Na manhã da última terça-feira (7), um protesto em frente à prefeitura Municipal de Ananindeua, nos dois pontos da rodovia BR-316, interditou a via nos dois sentidos.

O Hospital de Clínicas de Ananindeua, conforme apresentado em seu site, se destaca como o principal serviço de Assistência Médica ao SUS do município, oferecendo diversas especialidades médicas, incluindo Centro-cirúrgicos, Unidades de Terapia Intensiva, Leitos Particulares e de Enfermaria, Usina de Oxigênio e um Centro de Cardiologia Completo. Diante da situação de falta de pagamento por parte da prefeitura de Ananindeua, três vereadores da Câmara Municipal usaram seu tempo de tribuna na sessão ordinária de segunda-feira, 6, para criticar o ocorrido e sugerir a criação de uma CPI para investigar essa questão.

Falta de pagamento

Em matéria exclusiva feita pelo jornal Diário do Pará, diversos hospitais estão sem receber da prefeitura de Ananindeua, segundo consulta ao Portal de Transparência do citado ente federado. O primeiro caso diz respeito ao Hospital Anita Gerosa, que tem a receber da gestão municipal cerca de R$ 3,5 milhões, montante que corresponde aos meses de janeiro a junho e de outubro a dezembro de 2023 e, de janeiro a março de 2024. Se o débito não for quitado, o risco é eminente de suspensão no atendimento.

Outra unidade hospitalar que a prefeitura de Ananindeua deve é o Camilo Salgado.
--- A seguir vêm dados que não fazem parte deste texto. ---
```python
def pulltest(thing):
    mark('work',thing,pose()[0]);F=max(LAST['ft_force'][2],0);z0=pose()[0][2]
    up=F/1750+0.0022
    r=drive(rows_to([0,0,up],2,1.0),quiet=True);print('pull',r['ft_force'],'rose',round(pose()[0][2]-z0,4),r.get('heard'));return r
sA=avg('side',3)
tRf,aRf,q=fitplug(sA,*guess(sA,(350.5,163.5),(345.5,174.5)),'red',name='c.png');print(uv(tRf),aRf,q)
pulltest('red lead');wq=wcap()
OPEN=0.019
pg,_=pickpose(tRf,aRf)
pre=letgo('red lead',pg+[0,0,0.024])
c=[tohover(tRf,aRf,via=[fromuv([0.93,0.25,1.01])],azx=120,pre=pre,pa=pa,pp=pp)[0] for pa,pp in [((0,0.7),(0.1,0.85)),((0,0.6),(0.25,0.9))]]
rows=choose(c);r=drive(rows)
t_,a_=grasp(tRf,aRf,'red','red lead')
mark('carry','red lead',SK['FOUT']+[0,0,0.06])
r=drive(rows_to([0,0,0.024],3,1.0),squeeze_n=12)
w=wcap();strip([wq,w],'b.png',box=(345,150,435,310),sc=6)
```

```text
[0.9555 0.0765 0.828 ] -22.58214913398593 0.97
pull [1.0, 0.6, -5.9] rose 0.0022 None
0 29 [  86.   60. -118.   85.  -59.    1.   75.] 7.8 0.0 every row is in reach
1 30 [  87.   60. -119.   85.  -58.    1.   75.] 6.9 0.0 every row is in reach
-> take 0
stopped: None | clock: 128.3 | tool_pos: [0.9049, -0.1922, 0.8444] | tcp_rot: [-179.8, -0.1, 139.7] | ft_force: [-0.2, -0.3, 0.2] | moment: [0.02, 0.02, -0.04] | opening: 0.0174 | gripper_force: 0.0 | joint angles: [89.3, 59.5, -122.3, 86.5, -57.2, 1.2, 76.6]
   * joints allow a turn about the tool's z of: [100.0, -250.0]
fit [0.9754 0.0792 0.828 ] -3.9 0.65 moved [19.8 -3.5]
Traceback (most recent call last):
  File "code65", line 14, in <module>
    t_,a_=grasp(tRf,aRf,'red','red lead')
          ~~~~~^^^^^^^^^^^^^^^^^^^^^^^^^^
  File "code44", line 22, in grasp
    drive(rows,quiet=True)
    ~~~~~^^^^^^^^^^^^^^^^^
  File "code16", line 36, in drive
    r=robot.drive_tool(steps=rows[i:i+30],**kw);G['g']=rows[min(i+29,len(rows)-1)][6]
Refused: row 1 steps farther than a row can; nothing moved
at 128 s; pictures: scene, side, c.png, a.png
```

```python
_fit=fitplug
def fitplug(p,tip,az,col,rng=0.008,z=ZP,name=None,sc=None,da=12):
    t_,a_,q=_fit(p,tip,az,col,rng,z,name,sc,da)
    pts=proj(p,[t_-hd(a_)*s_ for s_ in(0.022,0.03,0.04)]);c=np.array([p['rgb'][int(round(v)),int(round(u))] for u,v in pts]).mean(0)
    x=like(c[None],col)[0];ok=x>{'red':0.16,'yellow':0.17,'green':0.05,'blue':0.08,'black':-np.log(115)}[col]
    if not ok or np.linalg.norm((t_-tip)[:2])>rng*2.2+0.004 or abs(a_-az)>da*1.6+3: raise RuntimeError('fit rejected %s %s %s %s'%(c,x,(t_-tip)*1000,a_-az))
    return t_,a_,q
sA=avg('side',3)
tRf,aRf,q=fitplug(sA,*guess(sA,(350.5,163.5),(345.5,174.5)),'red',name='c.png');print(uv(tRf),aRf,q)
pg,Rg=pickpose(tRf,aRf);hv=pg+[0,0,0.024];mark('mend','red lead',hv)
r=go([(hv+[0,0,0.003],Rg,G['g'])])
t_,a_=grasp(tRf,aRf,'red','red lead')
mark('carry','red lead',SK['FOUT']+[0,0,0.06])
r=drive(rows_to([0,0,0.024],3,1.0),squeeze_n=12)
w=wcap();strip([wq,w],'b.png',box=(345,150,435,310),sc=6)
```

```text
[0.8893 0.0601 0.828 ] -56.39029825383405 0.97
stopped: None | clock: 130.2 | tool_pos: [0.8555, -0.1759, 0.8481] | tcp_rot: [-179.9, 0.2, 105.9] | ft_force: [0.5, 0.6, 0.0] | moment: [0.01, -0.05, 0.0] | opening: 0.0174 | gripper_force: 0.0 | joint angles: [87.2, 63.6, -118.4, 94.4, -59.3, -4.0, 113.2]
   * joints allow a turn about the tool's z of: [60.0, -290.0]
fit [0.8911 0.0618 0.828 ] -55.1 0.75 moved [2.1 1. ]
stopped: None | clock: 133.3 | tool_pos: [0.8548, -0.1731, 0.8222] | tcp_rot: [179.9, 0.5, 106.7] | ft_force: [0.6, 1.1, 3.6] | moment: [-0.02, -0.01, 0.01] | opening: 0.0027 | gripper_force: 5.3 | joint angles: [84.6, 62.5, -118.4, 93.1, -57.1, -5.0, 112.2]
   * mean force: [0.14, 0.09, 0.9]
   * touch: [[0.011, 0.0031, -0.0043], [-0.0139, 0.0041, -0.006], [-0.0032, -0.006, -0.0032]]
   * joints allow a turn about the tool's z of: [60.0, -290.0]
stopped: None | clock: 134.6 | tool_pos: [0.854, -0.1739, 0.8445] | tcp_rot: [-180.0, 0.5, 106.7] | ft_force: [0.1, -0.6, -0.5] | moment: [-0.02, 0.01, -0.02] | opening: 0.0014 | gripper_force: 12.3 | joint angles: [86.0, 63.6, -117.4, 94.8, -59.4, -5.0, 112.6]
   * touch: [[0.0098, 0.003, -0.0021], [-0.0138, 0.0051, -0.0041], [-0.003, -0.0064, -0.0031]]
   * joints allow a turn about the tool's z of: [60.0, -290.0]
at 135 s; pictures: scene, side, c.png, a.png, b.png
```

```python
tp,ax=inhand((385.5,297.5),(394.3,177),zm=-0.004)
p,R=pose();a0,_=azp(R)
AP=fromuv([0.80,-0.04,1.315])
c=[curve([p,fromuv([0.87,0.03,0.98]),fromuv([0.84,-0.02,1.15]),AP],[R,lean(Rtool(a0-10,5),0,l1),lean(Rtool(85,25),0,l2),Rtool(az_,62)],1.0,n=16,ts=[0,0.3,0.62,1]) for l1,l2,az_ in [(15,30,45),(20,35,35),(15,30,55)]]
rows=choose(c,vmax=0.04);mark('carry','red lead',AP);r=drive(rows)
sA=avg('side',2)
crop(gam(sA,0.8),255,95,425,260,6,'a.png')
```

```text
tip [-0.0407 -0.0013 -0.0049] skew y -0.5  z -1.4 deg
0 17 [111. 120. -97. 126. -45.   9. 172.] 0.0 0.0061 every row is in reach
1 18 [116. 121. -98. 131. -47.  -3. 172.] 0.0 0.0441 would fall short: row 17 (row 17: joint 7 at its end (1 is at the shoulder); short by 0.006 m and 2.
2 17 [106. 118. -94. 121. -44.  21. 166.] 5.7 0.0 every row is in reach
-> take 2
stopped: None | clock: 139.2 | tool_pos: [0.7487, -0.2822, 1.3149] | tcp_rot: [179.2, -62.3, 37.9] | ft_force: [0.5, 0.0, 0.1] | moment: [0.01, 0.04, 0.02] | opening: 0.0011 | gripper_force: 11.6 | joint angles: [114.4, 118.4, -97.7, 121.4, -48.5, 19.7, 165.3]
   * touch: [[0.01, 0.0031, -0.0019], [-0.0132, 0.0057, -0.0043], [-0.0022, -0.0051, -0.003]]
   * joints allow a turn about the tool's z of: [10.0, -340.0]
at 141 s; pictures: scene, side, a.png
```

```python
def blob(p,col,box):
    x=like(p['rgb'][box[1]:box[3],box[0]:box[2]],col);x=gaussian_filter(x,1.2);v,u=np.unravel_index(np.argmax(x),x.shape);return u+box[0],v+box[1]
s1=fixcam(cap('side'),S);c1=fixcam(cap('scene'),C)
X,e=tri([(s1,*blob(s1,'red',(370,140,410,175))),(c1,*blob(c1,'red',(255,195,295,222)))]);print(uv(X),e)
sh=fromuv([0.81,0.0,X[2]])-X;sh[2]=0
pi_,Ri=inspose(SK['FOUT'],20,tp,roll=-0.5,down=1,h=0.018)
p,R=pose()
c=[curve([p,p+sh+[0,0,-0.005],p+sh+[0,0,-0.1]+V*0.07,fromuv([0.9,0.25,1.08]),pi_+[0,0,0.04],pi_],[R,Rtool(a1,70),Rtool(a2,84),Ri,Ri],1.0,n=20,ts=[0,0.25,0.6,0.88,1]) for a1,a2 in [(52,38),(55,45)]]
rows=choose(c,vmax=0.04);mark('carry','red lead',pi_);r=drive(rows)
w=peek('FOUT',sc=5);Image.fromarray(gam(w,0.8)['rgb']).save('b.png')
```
Neste caso, a questão é mais complexa. Um processo que tramita na Justiça Estadual revela que o terreno, o prédio e todos os equipamentos do hospital foram desapropriados, em 2021, pelo prefeito Daniel Santos, com a promessa de inaugurar no local o primeiro hospital público da cidade. Pelo acordo/contrato, eles receberiam R$ 14 milhões de indenização, devido à desapropriação. As parcelas do pagamento deveriam ser quitadas mensalmente, em 2022, o que não aconteceu. Ocorre que até hoje a prefeitura ainda estaria devendo mais de R$ 4 milhões aos proprietários.

Prestação de contas

E os problemas que envolvem falta de pagamentos e transparência não param por ai. Em mais uma matéria do Diário do Pará, o Ministério da Saúde repassou cerca de R$ 20 milhões à gestão de Daniel Santos para custear leitos de Unidade de Terapia Intensiva (UTI) e de Retaguarda de Urgência e Emergência (RUE) do Hospital Camilo Salgado, nos anos de 2021 e 2022, mas que não se sabe como foram investidos ou em qual local estão. Dados que estão sendo levantados apontam que as transferências aconteceram também no ano passado, o que poderá fazer o valor total do repasse chegar a R$ 30 milhões. O que chama atenção é que a citada unidade hospitalar não presta serviços ao Sistema Único de Saúde desde 2021, mesmo assim foi mantido credenciado para receber repasses.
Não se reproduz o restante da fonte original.